Euro slides vs U.S. dollar as Greece concerns weigh

By Gertrude Chavez-Dreyfuss

NEW YORK (BestGrowthStock) – The euro retreated against the dollar on Thursday, snapping five straight days of gains, on worries about how potential aid for Greece would be disbursed.

As the single euro zone currency fell, the cost of insuring against a Greek default rose and the Greek/German government bond yield spread widened to near record levels.

Although European officials agreed on Sunday to make available 30 billion euros in loans and a further 15 billion coming from the International Monetary Fund, there are questions on how the rescue package would be implemented.

“There was all this talk from the capitals in Europe saying they have to pass legislation first in order to get the loans going,” said Richard Franulovich, senior currency strategist, at WestPac in New York. “Then Germany is saying Greece needs to approach it before it can pass legislation.
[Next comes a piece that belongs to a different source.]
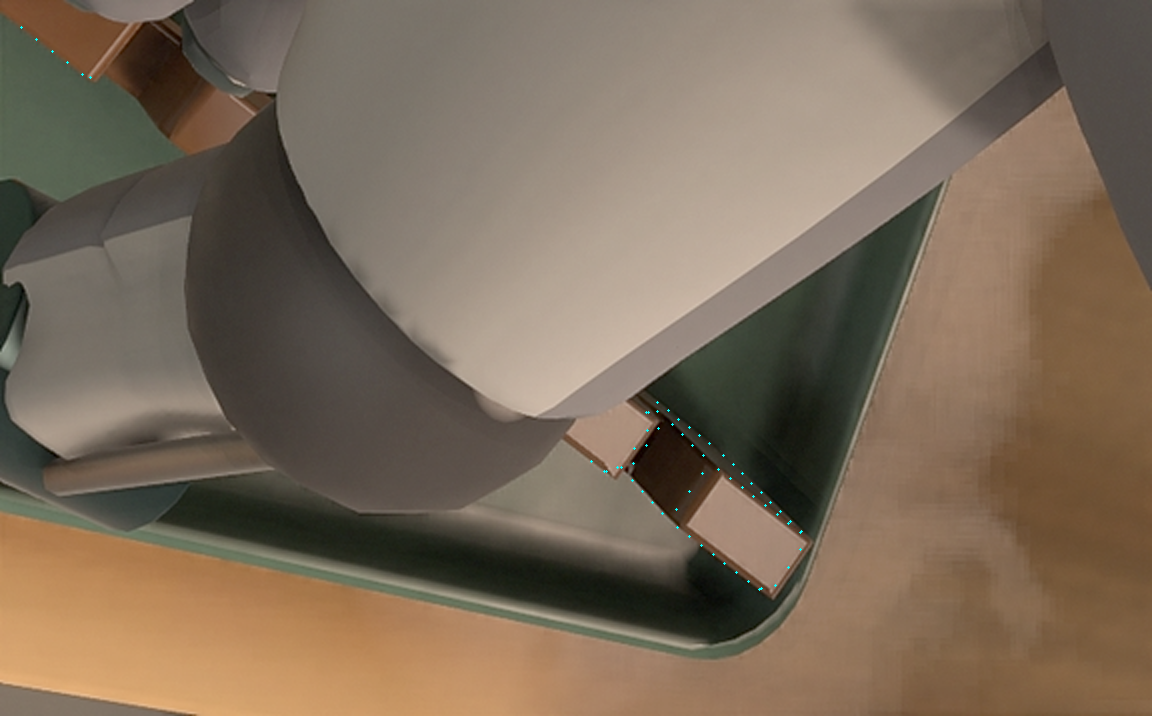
That has caused a bit of consternation and concern.”

In late afternoon trading, the euro EUR=> fell 0.5 percent to $1.3579, not far from session lows at $1.3520, its lowest in about a week, according to Reuters data.

Greece said on Thursday it is seeking talks with the EU, the European Central Bank, and the IMF on a multiyear economic program that could be backed by financial aid if the Greek government were to seek such assistance. ID:nATH005370

That failed to soothe the market as five-year Greek credit default swap prices rose to 455 basis points, exceeding a record closing high of 444 basis points hit a week ago.
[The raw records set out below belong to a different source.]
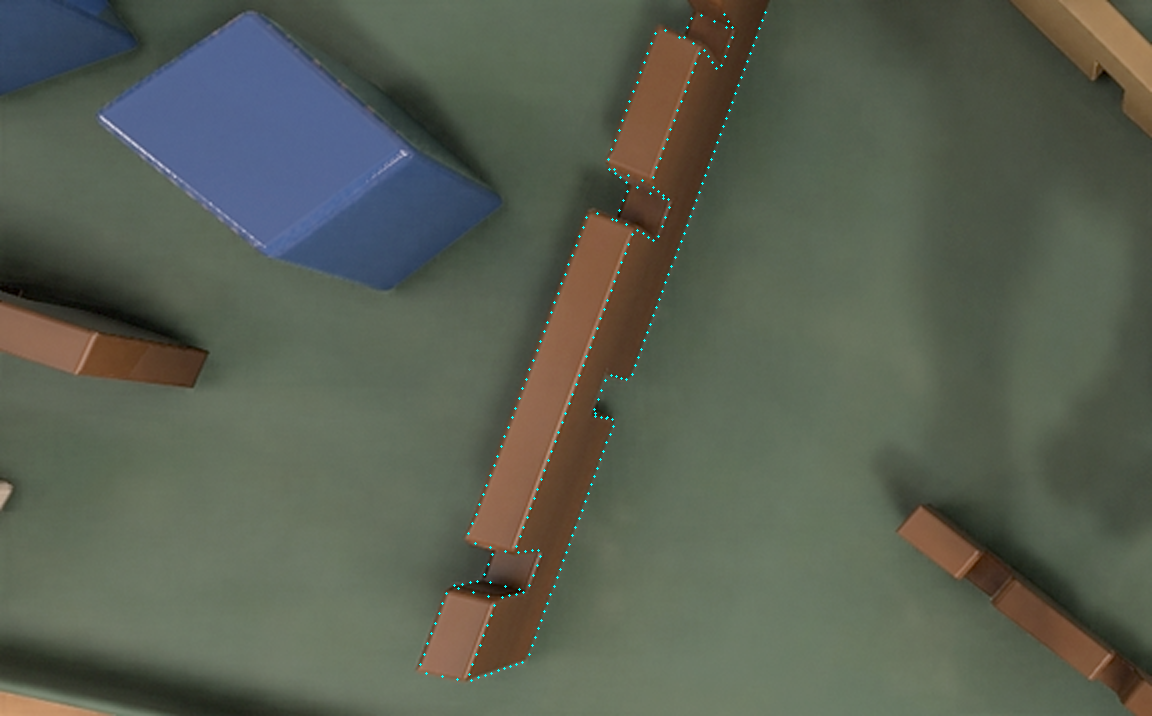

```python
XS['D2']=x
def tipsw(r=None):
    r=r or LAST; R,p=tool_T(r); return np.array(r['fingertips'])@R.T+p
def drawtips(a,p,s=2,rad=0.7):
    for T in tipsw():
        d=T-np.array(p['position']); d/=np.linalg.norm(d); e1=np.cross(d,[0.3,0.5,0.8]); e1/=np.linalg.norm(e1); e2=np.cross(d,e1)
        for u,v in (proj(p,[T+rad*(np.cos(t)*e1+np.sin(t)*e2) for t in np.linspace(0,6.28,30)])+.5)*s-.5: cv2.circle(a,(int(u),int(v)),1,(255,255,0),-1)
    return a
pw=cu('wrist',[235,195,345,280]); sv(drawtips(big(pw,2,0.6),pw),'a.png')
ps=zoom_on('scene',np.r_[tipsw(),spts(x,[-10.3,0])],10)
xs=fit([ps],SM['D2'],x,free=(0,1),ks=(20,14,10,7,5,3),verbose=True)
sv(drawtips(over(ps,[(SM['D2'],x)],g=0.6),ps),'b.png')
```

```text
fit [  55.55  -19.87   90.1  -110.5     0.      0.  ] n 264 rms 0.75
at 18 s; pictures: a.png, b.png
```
“The real issue for Greece is access to liquidity,” said David Pierce, director of business development at GPS Capital Market in Salt Lake City, Utah.

“The fear is that nobody will be willing to loan anything. Greece has almost 12 billion euros worth of bonds maturing over the next 45 days and no money to pay the bill, which would require them to go back to the market and raise money.”

Sentiment toward the euro also deteriorated as the cost of insuring against a Portuguese default hit its highest since February after the European Commission on Wednesday said the country may need additional fiscal cuts this year.

Weighing on global sovereign debt markets is the risk other euro zone countries like Portugal or Spain suffer financing problems like those of Greece.

Mark Kiesel, who heads global credit research for Pacific Investment Management Co (PIMCO), the world’s largest bond fund manager, said on Thursday that because of the sovereign debt crisis affecting Greece and threatening to some other euro zone countries, the euro could fall to between $1.25 and $1.20 over the next 12 months from around $1.35 now.

The euro EURJPY=> also dropped 0.7 percent to 126.30 yen, after earlier slipping more than 1 percent to 125.84 yen.

The ICE Futures’ U.S. dollar index (Read more about the global trade. ) .DXY>, which tracks the greenback versus a basket of major currencies, rose 0.4 percent to 80.490, recovering from a four-week low of 80.031 hit on Wednesday.

The dollar found support after the Treasury Department said foreign purchases of U.S. securities rose in February as strong private sector demand helped reverse an overall capital outflow suffered during the prior month.

The greenback recovered from earlier losses triggered after strong Chinese growth data increased speculation of a yuan revaluation, which is seen as negative for the dollar against Asian currencies. ID:nBJL002018

Against the yen, the dollar was off 0.2 percent at 93.05 yen JPY=>, briefly dipping after a report showed U.S. initial jobless claims unexpectedly soared last week. ID:nN15325702

Separate data on Thursday showed a gauge of manufacturing in New York State rose to a six-month high in April, while U.S. industrial output rose less than expected in March.